SAINTS PRESERVE US
Here We Go Again
The province of Alberta
has been a member in good standing of the Canadian Confederation since 1905.
Its political history is a bit peculiar. Once a party attains power it tends to
keep it for decades, an era becomes an epoch for others squealing for their
turn at the public trough.
This quirky pattern led in part to the
formation of the new United Conservative Party (UCP), battle tested to date
only in by-elections. It is the manifestation of cries to “Unite the Right!”
The right was in disarray following the 2015 provincial election whose result
was a resounding majority for the left of centre New Democratic Party (NDP). Before
the NDP’s “We won! We actually won!” moment Alberta had been governed by the Progressive
Conservatives (PC) for 44 consecutive years.

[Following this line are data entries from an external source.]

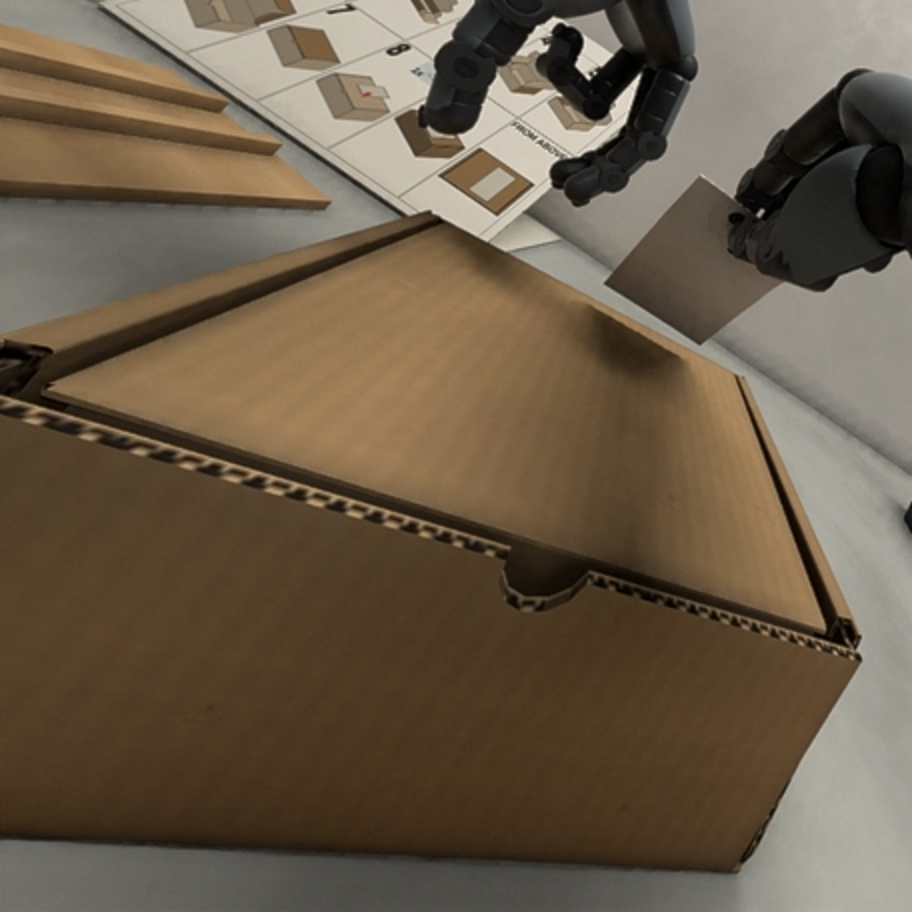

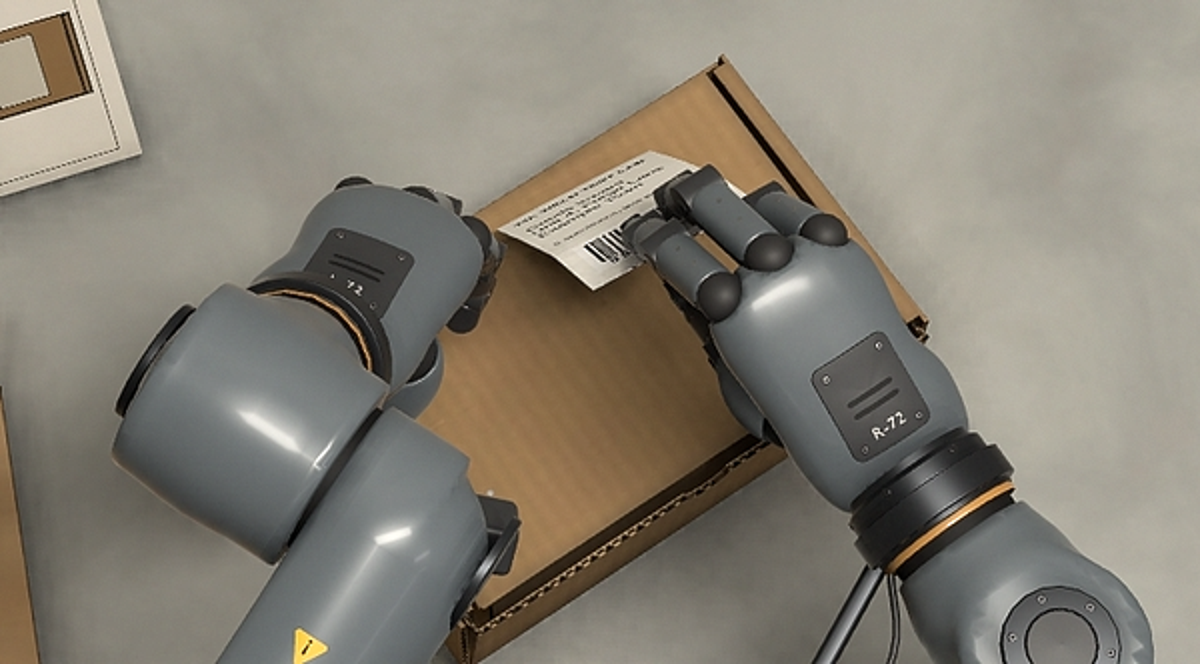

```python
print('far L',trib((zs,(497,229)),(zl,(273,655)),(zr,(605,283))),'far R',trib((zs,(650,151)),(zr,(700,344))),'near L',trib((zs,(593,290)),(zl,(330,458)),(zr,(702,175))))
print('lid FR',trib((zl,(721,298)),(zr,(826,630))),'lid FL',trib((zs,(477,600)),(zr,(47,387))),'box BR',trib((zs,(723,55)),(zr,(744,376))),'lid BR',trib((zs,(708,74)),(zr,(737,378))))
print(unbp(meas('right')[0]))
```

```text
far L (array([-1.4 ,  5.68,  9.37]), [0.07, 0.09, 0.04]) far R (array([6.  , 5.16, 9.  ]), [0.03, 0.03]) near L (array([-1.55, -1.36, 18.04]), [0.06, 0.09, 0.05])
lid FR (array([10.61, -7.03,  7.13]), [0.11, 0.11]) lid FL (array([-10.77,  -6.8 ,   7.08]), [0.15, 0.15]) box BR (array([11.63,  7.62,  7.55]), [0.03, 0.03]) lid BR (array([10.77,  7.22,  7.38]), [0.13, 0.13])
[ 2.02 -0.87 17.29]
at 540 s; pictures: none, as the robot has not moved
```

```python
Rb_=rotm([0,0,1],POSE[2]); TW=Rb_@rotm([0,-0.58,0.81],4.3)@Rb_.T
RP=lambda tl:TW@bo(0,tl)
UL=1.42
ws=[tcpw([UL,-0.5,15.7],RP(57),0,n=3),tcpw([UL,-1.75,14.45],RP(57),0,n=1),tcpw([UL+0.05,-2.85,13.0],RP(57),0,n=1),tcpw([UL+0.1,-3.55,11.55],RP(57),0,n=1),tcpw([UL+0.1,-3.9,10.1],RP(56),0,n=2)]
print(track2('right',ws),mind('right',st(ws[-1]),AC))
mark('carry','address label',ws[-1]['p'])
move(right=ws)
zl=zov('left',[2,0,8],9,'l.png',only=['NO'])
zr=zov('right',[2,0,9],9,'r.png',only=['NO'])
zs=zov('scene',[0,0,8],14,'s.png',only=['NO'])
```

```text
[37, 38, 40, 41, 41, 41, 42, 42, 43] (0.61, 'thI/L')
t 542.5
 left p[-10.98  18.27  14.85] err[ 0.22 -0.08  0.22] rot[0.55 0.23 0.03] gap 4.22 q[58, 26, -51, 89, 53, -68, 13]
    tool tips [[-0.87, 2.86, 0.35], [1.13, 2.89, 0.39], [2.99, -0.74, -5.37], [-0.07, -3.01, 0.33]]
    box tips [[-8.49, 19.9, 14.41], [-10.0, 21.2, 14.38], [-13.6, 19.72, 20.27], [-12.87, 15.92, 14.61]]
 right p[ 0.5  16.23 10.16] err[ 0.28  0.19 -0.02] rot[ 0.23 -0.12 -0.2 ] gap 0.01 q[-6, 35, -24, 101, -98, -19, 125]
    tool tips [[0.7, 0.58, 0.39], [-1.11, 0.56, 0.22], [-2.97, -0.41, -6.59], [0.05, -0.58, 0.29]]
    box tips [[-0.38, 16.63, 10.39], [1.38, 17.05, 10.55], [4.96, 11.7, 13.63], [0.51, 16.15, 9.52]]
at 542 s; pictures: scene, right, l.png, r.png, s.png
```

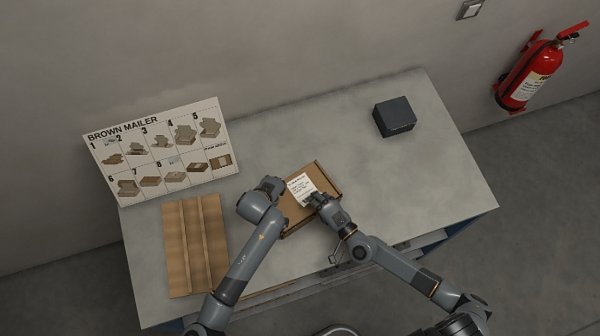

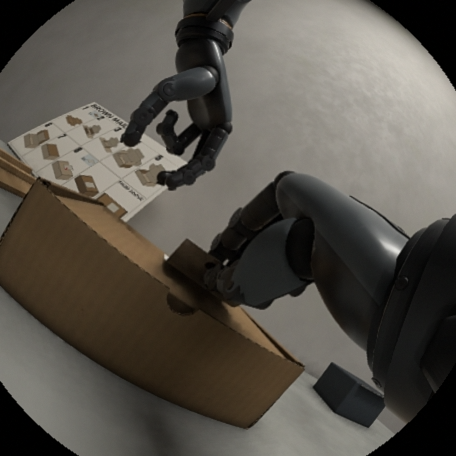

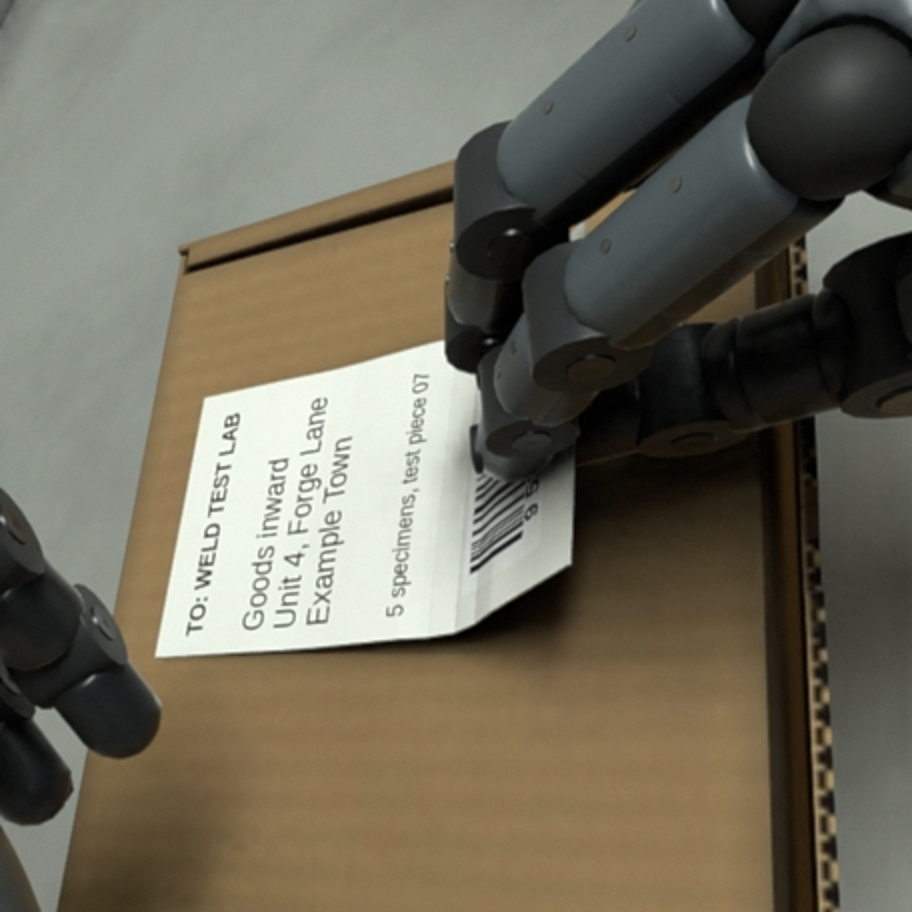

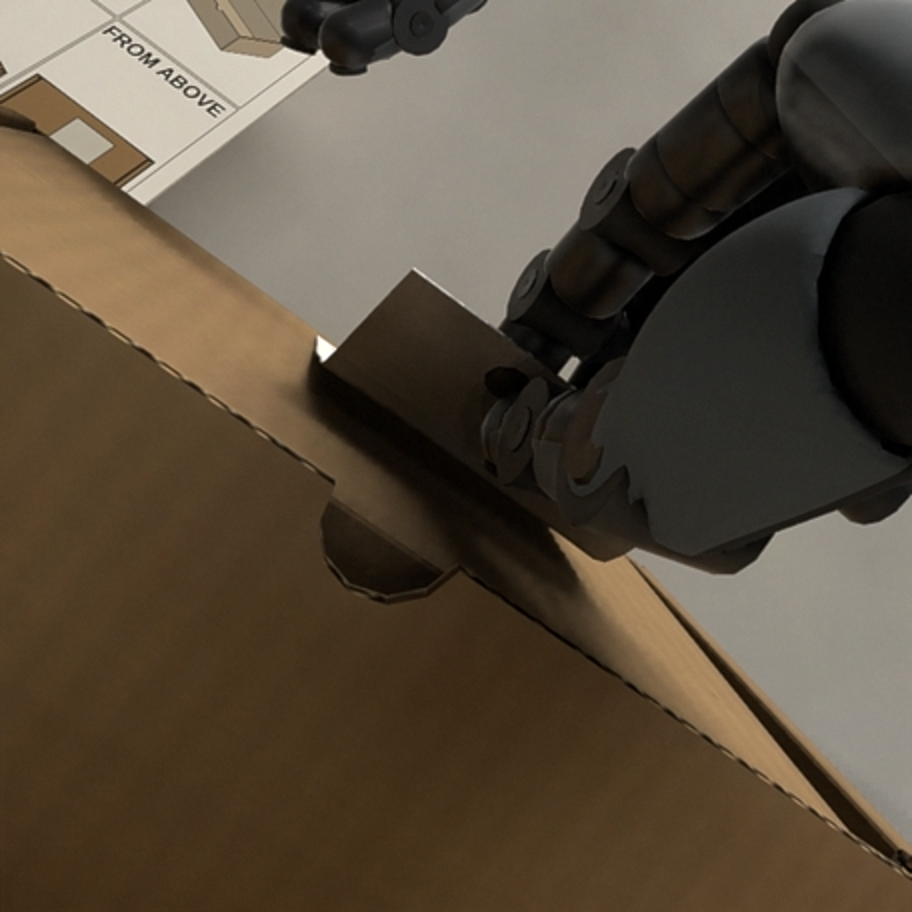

PC rule over time followed the law of
declining returns as the party’s administration slid from dynamic and
responsible, to complacent and arrogant, and ultimately sank to a nadir of
indifference. No one inside the circle of power or lobbying around its diameter
even imagined for a moment that the price of oil would drop like a fouled
soccer striker. When booms go bust, as they must, fingers get pointed by
enemies and allies alike. Some of the PC membership believed that the party was
too centrist in its proposed economic solutions, and there were niggling social
issues besides, silly stuff like human rights. This schism was the genesis of
the farther-right Wildrose Party (WR).
Former federal cabinet minister Jason
Kenney, a student of ex-prime minister Stephen Harper, himself a cunning
puppeteer who engineered the unification of the right on the national level,
managed to graft the two provincial factions together in the guise of the UCP.
Kenney then set about consolidating his leadership of the new party by
squashing WR rival Brian Jean, he too a former Harper regime cabinet minister, and
a fellow alarmingly prone to verbal and social media gaffes. Kenney also seized
the opportunity to remove another potentially prickly pear thorn from his shoe
as he focuses on the 2019 provincial election. He banished one Derek
Fildebrandt from the nascent UCP caucus.
Until Friday, Fildebrandt sat in the
legislative assembly as an Independent. The honourable member from Strathmore-Brooks
was first elected on the Wildrose slate. Fildebrandt is one of those guys who
believe ethics is the study of people who are not white men. He is a documented
expense account fiddler. Perhaps a little slow too because he did not get away
clean following his involvement in a hit-and-run. He seems to be one of those
politicians we all see through, one who pursues their own self-interest over that
of their riding, their province and their country.
Fildebrandt is now the self-anointed
interim leader and only member of his primordial Freedom Conservative Party
(FCP). Pity Kenney, who as ringmaster of the conservative circus, has tried to
pitch a big, all-inclusive tent. Apparently the newly unified Alberta right is unable to contain itself
yet again. The FCP is beyond the fringe taking a hunting knife to the seams of
the UCP big top. Kenney’s coalition is too “vanilla” for Fildebrandt.
The freedom fighters’ goal is to shed the
yolk of Ottawa ’s
colonial oppression and “obliterate the NDP.” Fildebrandt imagines the FCP as a
grassroots movement that will engage “Alberta
patriots.” Do you hear a dog whistle? Cup your hand to your right ear. The sound you hear is shriller than the pitch Kenney uses to summon "average Albertans." The vast
majority of Canadians live within three hours’ drive of the American border. A
vast majority of those reside in urban centres. The FCP is betting the farm on
a dwindling number of disaffected rural voters. The inconvenient truth is that
the only Rural Alberta Advantage most of the electorate is aware of is a Toronto indie band.